On the basis of this evidence we conclude (a) that roughly 40% of players were ‘resilient cooperators’ who persistently behaved as conditional cooperators even at substantial cost to themselves; and (b) the remainder were ‘rational’ in that they cooperated only inasmuch as they believed it was in their selfish best interest to do so. We also confirm this behavioural classification of resilient cooperators with self-reported evidence from an exit survey conducted at the completion of the experiment; of the 94 subjects who completed the entire experiment, 38 reported that they had intentionally cooperated as long as their partner did, and had resisted the temptation to defect first. Moreover, they reported that they had maintained this strategy throughout the experiment even after perceiving others to have behaved selfishly (see ‘Methods’ section for more details of self-reported strategies). Importantly we found that 33 of the individuals whom we identified as conditional cooperators in this manner were also among the 36 individuals in the right-hand mode of Fig. 4b, indicating extremely high agreement between quantitative and qualitative classification schemes (see Supplementary Fig. 7 for additional analysis of resilient cooperators by gender and age, and Supplementary Fig. 8 for analysis by experience).

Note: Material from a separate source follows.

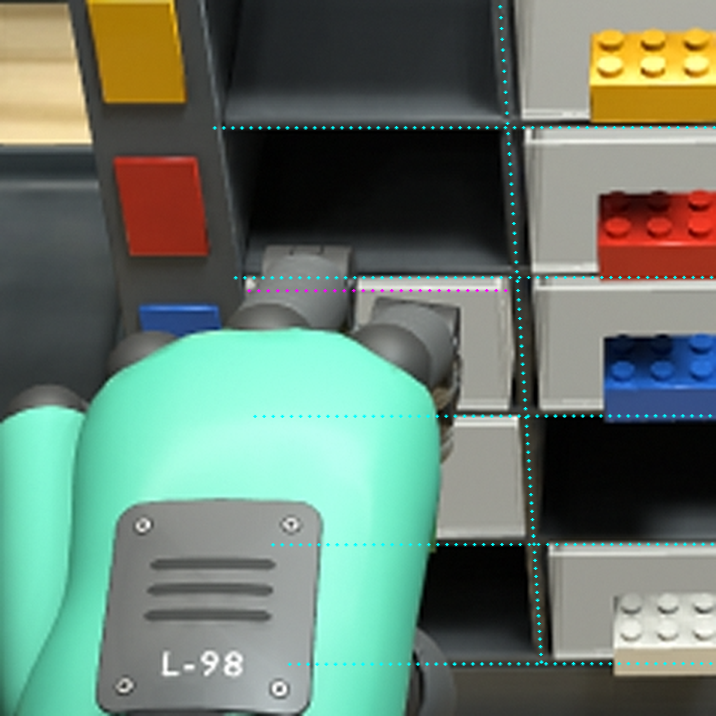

Resilient cooperators permanently stabilize cooperation

The existence of resilient cooperators in turn suggests an explanation for the observed slowdown in unravelling: as the rational players learned the true fraction of conditional cooperators in the population, they converged on a ‘partially unravelled’ state that balanced the risk of exploitation by other rational players with the potential gains from cooperation with CC players. If correct, this explanation would also suggest that the observed slowdown was permanent and that cooperation levels by the end of the experiment were close to their asymptotic limit. To test these related hypotheses we simulated an agent-based model comprising two types of agents: resilient cooperators who unconditionally play CC for the entire duration; and ‘rational’ players who continually update their beliefs about the distribution of player types in the population and then choose among available threshold strategies Tx so as to maximize their expected payoff given their beliefs. Specifically, in each game the rational players: (a) form beliefs about the strategies being played by other agents based on their past opponents’ play; (b) conditional on these beliefs, calculate their expected utility for each available strategy; and (c) stochastically update their current strategy in proportion to each potential strategy’s expected utility (see ‘Methods’ section for details). By systematically varying the fraction α of resilient cooperators we can explore their impact on unravelling.

Figures 5a,b show the results of the simulation for α=0 and α=0.4, respectively, for N=100 agents. In the absence of resilient cooperators (Fig. 5a), rational players exhibit exactly the unravelling predicted by the rational cooperation hypothesis1,2,10,31: over the course of 400 games, players unravel almost uniformly through T10 all the way down to T1, albeit progressively more slowly for lower thresholds. In contrast, when 40% of players are resilient cooperators (Fig. 5b), corresponding to what we observed in our experiment, unravelling is curtailed, with T9 emerging as the modal strategy and significant fractions occupying T10 and T8. Encouragingly Fig. 5b bears a close resemblance to Fig. 4a, suggesting that in fact the entire distribution of steady-state strategies of agents in the simulation is similar to that for our experimental subjects.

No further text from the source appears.